Mahasiswa merupakan elemen kunci dalam kehidupan kampus yang memiliki hak untuk berpartisipasi dalam pengembangan dan peningkatan mutu pendidikan di universitas. Hak ini tidak hanya terbatas pada menerima pendidikan yang memadai dengan fasilitas yang nyaman, seperti ruang kelas yang layak, toilet yang berfungsi baik, dan perpustakaan yang kaya akan referensi. Mahasiswa juga memiliki hak untuk ikut serta dalam merumuskan kebijakan yang mendukung peningkatan kualitas intelektual, serta terlibat dalam transformasi dan pembaruan sistem pendidikan agar selaras dengan perkembangan zaman. Secara singkat, mahasiswa di kampus harus menjadi aktor aktif dalam mencapai tujuan pendidikan yang mencerdaskan dan memberdayakan, bukan diberdayakan.

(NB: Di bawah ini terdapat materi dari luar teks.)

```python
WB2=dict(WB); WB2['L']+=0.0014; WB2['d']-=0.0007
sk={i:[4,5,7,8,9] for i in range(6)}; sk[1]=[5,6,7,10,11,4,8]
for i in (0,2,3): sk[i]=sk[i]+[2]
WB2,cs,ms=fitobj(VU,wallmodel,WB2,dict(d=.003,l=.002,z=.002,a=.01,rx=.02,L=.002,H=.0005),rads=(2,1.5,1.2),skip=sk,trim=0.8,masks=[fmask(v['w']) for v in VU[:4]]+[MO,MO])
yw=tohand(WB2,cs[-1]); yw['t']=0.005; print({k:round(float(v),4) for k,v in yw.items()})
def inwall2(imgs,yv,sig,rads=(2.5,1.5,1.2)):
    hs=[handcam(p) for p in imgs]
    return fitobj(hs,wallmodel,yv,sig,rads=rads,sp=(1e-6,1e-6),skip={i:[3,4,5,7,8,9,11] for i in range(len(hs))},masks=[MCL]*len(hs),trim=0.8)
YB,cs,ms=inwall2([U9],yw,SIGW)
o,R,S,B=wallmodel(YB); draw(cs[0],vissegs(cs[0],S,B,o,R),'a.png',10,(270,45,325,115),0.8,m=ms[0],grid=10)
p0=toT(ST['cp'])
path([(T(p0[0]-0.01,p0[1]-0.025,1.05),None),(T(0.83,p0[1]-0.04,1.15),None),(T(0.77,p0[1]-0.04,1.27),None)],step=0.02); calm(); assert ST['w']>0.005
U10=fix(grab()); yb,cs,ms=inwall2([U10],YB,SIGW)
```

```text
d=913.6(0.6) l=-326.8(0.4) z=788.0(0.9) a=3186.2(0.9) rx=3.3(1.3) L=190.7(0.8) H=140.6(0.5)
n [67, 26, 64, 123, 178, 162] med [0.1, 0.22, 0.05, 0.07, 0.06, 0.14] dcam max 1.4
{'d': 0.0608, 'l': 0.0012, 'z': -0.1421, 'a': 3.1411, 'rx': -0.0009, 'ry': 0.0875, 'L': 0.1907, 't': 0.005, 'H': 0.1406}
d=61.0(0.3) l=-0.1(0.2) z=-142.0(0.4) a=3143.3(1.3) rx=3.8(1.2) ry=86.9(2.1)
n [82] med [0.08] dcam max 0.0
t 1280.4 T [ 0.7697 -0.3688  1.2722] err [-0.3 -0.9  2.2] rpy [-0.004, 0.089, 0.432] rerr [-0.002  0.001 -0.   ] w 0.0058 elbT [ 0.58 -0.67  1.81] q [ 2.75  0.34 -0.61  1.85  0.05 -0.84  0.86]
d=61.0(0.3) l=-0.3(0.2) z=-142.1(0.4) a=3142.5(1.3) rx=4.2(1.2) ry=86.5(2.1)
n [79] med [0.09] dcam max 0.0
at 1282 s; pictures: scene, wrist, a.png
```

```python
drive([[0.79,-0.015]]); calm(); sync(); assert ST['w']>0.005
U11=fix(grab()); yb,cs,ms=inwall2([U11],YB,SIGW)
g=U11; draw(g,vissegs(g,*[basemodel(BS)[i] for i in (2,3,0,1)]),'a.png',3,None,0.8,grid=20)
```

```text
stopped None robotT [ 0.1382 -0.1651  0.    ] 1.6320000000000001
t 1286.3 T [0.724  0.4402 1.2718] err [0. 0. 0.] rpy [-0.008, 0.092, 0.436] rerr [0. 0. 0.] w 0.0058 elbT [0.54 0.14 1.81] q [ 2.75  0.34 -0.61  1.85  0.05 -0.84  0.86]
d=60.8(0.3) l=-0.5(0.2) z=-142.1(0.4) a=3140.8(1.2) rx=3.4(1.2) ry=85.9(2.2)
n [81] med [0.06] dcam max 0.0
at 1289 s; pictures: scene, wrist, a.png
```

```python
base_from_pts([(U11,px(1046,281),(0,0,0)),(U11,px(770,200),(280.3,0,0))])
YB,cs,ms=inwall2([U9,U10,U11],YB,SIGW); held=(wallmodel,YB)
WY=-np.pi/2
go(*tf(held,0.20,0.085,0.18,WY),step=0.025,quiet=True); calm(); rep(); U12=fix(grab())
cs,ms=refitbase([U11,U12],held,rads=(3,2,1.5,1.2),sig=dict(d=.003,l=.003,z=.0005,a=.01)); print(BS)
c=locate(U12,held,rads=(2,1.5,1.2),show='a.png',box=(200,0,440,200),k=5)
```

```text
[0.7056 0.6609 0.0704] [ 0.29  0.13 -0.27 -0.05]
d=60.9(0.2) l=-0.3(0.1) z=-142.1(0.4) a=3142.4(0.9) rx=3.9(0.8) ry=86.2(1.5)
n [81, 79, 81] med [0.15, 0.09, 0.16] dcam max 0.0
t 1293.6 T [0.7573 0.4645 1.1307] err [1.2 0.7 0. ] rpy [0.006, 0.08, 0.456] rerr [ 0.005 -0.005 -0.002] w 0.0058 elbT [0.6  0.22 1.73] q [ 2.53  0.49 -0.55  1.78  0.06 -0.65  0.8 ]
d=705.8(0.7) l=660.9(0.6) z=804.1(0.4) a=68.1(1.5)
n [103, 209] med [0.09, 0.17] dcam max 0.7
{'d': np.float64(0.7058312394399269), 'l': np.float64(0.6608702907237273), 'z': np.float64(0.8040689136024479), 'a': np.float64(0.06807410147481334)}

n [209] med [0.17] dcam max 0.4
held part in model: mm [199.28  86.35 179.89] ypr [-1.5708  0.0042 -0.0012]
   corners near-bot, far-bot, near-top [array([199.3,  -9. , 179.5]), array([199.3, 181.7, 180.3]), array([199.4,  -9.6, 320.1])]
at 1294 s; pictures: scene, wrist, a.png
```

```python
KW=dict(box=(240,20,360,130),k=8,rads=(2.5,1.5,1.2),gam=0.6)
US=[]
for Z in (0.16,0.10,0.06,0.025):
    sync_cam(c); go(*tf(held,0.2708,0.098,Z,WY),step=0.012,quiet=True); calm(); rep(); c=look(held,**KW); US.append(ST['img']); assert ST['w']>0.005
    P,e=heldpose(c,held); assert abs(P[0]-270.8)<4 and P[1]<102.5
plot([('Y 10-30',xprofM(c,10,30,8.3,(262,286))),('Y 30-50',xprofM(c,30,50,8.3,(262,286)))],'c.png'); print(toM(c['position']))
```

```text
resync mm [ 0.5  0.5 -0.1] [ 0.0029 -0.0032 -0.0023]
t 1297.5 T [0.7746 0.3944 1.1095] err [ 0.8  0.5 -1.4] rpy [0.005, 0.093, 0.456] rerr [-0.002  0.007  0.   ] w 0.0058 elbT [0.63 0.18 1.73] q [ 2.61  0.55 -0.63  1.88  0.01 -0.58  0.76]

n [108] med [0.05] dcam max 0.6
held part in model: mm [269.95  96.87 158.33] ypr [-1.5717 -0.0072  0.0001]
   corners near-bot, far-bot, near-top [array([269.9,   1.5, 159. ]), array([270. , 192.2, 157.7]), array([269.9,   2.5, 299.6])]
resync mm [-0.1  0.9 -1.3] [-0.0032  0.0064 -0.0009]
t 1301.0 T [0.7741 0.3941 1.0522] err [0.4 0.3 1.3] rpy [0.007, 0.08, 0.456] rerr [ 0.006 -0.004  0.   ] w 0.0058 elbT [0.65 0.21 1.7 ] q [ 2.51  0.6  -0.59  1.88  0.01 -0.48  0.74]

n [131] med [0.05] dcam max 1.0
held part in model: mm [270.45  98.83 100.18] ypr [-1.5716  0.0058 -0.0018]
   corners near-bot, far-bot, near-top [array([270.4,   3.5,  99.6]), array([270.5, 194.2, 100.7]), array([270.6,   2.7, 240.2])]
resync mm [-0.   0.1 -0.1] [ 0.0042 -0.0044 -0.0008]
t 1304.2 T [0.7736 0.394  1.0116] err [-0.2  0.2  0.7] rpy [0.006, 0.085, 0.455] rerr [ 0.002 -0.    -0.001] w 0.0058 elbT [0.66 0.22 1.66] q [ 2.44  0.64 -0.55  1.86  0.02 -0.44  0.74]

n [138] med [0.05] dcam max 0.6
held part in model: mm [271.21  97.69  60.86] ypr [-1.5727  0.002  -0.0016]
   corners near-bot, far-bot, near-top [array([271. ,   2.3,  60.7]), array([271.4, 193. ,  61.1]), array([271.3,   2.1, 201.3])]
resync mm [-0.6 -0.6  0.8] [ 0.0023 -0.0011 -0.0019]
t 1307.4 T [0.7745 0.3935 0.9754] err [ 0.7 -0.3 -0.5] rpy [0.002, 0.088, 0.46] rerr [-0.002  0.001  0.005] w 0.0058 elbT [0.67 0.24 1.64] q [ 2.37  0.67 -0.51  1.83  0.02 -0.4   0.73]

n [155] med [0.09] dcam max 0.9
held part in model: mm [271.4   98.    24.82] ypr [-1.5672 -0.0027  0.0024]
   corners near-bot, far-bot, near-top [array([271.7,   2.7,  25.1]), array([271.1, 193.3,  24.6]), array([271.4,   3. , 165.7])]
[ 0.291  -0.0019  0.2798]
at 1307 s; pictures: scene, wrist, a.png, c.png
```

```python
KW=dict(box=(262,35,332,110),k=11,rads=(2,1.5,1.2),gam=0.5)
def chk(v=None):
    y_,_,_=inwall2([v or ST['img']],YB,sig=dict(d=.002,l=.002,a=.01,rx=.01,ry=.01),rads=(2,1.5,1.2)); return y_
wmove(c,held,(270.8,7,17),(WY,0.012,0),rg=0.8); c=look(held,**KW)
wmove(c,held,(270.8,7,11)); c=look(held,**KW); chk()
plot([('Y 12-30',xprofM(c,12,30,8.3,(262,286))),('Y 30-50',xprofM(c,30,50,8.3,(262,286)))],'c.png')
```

Disadari atau tidak, PTN-BH secara tidak langsung merebut hak mahasiswa untuk terlibat secara utuh dalam segala aktivitas kehidupan di kampus, terkhusus pada perumusan kebijakan strategis yang akan diterapkan di lingkup kampus. Keterlibatan seluruh stakeholder di dalam penyusunan kebijakan kampus akan menghasilkan suatu kebijakan startegis yang menyasar dan berdampak pada semua elemen dalam kampus itu sendiri. Mahasiswa harus sadar bahwa perampasan hak yang tidak etis dilakukan oleh pihak birokrasi menjadi suatu bentuk ketidakadilan bagi mereka, sehingga pada akhirnya mahasiwa akan menjadi obyek berjalan yang diperlakukan seenaknya saja. Dalam perspektif konstruktivisme, proses pertukaran ide dan gagasan harus dilakukan dari mahasiswa ke pihak birokrasi dan sebaliknya agar menjadi suatu proses yang ideal dalam berdinamika dan merespon seluruh keresahan yang terjadi hingga ke akar-akarnya.

MWA-UH VS MWA-WM

            Lagi dan lagi, keresahan itu semua tidak akan tertampung secara merata jika kita melihat sistem yang berjalan di MWA Unhas saat ini. Mahasiswa yang harusnya menjadi sumber informasi akan keresahan yang terjadi di lingkup universitas, misal jam malam, ukt mahal, represi birokrasi, intervensi lembaga, kriminalisasi mahasiswa, kekerasan seksual, pungli, dan lain-lain, justru dibatasi dan diberi kualifikasi untuk hadir menjadi perwakilan mahasiswa di MWA itu sendiri. Berdasarkan PP RI No. 53 tahun 2015 yang mengatur terkait STATUTA Unhas terkhusus pada pembahasan MWA di pasal 20 menyebutkan bahwa anggota MWA berjumlah 19 orang yang terdiri salah satunya yakni ketua Senat Mahasiswa Unhas atau sebutan lain sebagai wakil Mahasiswa dalam hal ini disebut Presiden BEM-U di lembaga kemahasiswan Unhas, sesuai yang tertera pada PR ORMAWA yang mengatur bahwa lembaga kemahasiswaan tingkat universitas adalah Badan Eksekutif Mahasiswa.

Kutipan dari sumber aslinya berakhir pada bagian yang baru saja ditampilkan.